2月・春を告げる
2月・如月(きさらぎ)は衣更月と綴るのは、1年で最も寒い時とされる大寒(2020年1月20日)を過ぎても、衣(ころも)を更(さら)に着る月と云われる所以です。
2月には旧暦でいう正月にあたる立春(2020年2月4日)があり、その前日が季節を分けるという意味から『節分』と呼ばれています。ここバンクーバーでは雨も多く、寒い日が続き、週末の散歩道にある桜並木の蕾はまだまだ硬そうです。バンクーバーの春はもう少し先のようですね。
先駆けて咲く花 “梅の花”
2月と言えば、やはり早春に春を告げる花として”梅の花” を思い出します。まだ寒い時期に『先駆けて』その小さな蕾を膨らませる、 ”春を告げる花” が 梅の花です。
2月の花とも言える”梅の花”から『先駆け』つながりで、日本酒にまつわるお話をしてみたいと思います。
梅一輪 一輪ほどの暖かさ
「梅一輪 一輪ほどの暖かさ 」は、松尾芭蕉の弟子だった服部嵐雪が詠んだ俳句です。
この句は「梅の花が一輪また一輪と咲くにつれて、だんだんと寒さが和らぎ、暖かくなっていく」という意味だそうですが、「梅の花が一輪咲いたら、その周りに一輪程のほのかな暖かさが感じられてくるものだ」という解釈もあるようです。
私はてっきりこの後者の解釈だと思っていましたが、人それぞれその季節への想いによって、その季節の感じ方も違ってくるだろうと思います。
「日本酒発祥の地」の地は?
先駆けつながりで、今回は「日本酒の起源」についてお話をしたいと思います。
日本酒の起源は紀元前中国で稲作が始まり、そこで造られた「米酒」が日本へもたらされたのを起源とする説がありますが、中国から今のお酒の元となるものが伝来したことから、九州、出雲地方にも日本酒の発祥であると主張している場所もあるようです。
その中で「清酒の発祥の地」として、次の2か所が有力とされています。先ずその1つめは、奈良市の東南にある静かな山間にある菩提山真言宗・正暦寺です。15世紀、室町時代に僧侶達が醸した「僧坊酒」と呼ばれるものが、この正暦寺にあったと記録に残っています。

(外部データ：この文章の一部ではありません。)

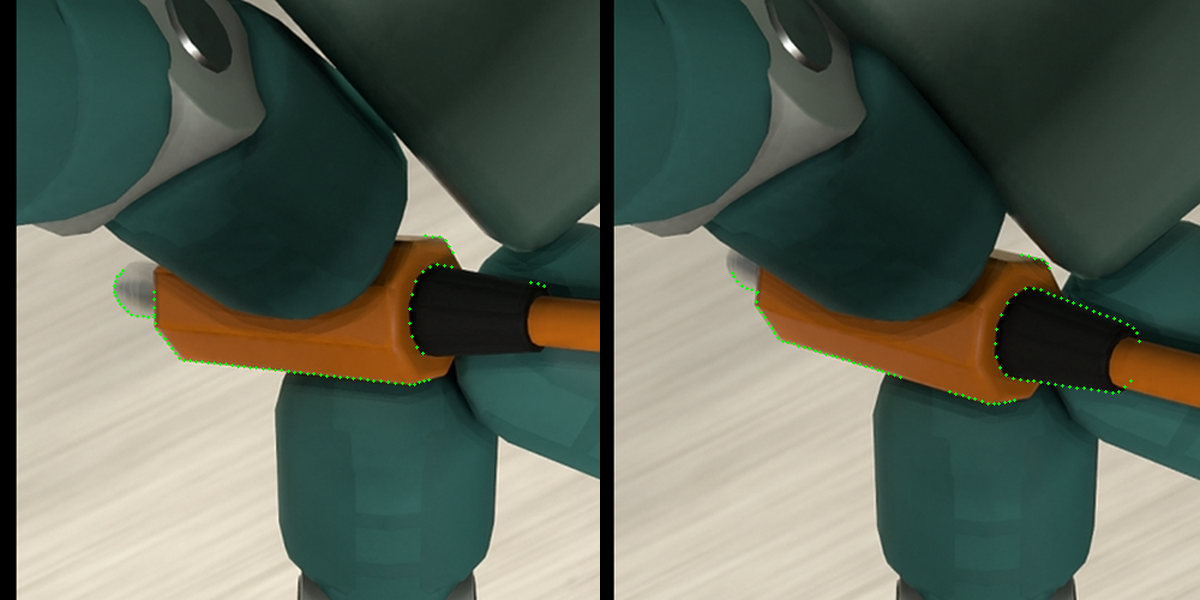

これに対して兵庫県伊丹に16世紀頃、酒造や海運で財を成した豪商・鴻池家の先祖にあたる人物が「にごり酒」の樽に誤って灰を落とした時、お酒が澄み、これを「清酒(すみさけ)」の誕生とした説があります。ここでいう日本酒は「どぶろく」のような濁ったお酒から「清酒(すみさけ)」という現在の「清酒(せいしゅ)」の元となったものを指します。
奈良・正暦寺 vs. 兵庫県伊丹市鴻池家
奈良・正暦寺では仕込みを3回に分けて行う「三段仕込み」や、酒母の原型である「菩提酛(ぼだいもと)造り」などを発明した言われ、現在の日本酒の醸造技術の基礎をこの室町時代末期に僧侶たちが生み出したと言われています。この後、寺院の僧侶が絶大な経済力や政治力を持つ原動力になった様です。
これに対して、兵庫県伊丹市にある豪商・鴻池家は「木炭でろ過したすっきりした味と香りの清酒を造り出した」として江戸で販売を広めていきました。
その後、伊丹は灘に酒造りを取って代わらますが、流通を考え、重い甕(かめ)を軽い木の樽に替え、六甲からの流水で水車を回し精米技術を一層高めていったと伝えられています。これらの努力から、辛口「灘の男酒」として、輸送に耐えられる品質の高い日本酒を生み出した地として知られるようになりました。
日本酒は数えきれない先達が、知恵と汗をしぼり、生み出してきた伝統の業なのです。これは日本の素晴らしい文化とも言えるでしょう。
寒造りが一段落するこの2月、未だまだ雪深い酒蔵に白梅の香りがほのかに漂います。立春を迎えるこの如月、静かに春が近づいてきます。先達から受け継いだ仕込みを頑なに守りながらも、明日から新しい仕込みに精魂こめて醸していきます。この先達の業に一献献上!